Прохаживаясь вдоль забора в ожидании решения хозяина, я искоса поглядывала на дорожных рабочих и их предводителя. Тот делал вид, что дремлет в кабине служебного автомобиля, хотя нет-нет да и косился в мою сторону. Но я не обращала на него внимания, рассматривая погруженный в сумерки дачный поселок. Добротные усадебные дома старой постройки, называемые генеральскими дачами, соседствовали с современными коттеджами, и те и другие скрывались за вековыми соснами, высящимися из-за заборов. Я втянула носом терпкий сосновый дух – воздух здесь был такой, что хотелось его пить, как родниковую воду. Я понимала, почему бывший хоккеист Константин Маслов оставил все свои московские квартиры вместе с заморскими особняками и поселился здесь. Местечко казалось удивительно уютным и, главное, недалеко от Москвы. На машине я бы добралась до Загорянки максимум за двадцать минут, и только для того, чтобы соответствовать придуманной легенде, приехала сюда на электричке.

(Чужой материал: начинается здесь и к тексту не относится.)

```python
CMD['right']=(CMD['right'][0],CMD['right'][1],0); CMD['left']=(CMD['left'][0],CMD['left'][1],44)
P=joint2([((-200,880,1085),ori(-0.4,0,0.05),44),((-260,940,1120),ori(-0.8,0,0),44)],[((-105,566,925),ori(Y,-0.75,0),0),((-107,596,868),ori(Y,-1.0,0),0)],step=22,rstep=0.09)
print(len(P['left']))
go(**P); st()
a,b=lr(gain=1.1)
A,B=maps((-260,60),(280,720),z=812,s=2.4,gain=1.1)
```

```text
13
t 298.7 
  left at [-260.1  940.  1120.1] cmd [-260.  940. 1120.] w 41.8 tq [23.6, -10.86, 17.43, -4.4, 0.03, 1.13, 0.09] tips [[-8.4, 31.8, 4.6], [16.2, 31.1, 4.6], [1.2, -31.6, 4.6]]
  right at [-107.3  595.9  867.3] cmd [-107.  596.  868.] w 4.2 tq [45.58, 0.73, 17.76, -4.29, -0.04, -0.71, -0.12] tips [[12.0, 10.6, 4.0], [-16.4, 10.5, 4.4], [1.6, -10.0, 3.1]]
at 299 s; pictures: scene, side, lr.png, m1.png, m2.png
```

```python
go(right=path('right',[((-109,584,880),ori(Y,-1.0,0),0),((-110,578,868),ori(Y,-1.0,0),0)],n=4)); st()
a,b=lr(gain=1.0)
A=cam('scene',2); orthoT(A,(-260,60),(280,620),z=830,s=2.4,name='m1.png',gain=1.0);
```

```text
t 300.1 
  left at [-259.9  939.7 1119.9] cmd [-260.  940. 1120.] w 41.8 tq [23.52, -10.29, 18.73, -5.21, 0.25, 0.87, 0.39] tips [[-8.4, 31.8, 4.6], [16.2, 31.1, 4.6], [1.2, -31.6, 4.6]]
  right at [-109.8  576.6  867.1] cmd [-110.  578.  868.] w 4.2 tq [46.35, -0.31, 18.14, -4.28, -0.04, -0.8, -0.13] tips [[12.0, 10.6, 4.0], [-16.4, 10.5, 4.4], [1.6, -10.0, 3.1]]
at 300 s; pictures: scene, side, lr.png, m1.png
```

Внутри калитки что-то щелкнуло, и тот же женский голос, доносящийся из домофона, произнес:
– Госпожа Лисанге, заходите.
Я толкнула рукой нагретую за день стальную калитку и вошла на территорию поместья, ибо участком назвать эти владения не поворачивался язык. При свете фонарей виднелись подстриженный газон, альпийские горки, цветники, беседка, площадка для барбекю с кованым мангалом, мостик через пруд, в котором, переливаясь в лунном свете серебряной чешуей, плескалась живая рыба, широкие дорожки, вымощенные бордовой плиткой, и красный мотоцикл, который чуть не смел меня с проселочной дороги. Мотоцикл стоял у гаража, и на ручке его висел тот самый синий шлем, в котором носился по поселку блогер.
От дома навстречу мне уже спешила невысокая хрупкая девушка в строгом синем платье, на котором, служа единственным украшением, выделялась перекинутая через плечо толстая русая коса. Перепутать Светлану с кем-то еще было невозможно. На лице ее играла приветливая улыбка, отчего на свежих щеках виднелись ямочки. Читая «Дворянское гнездо», я именно так и представляла себе Лизу Калитину.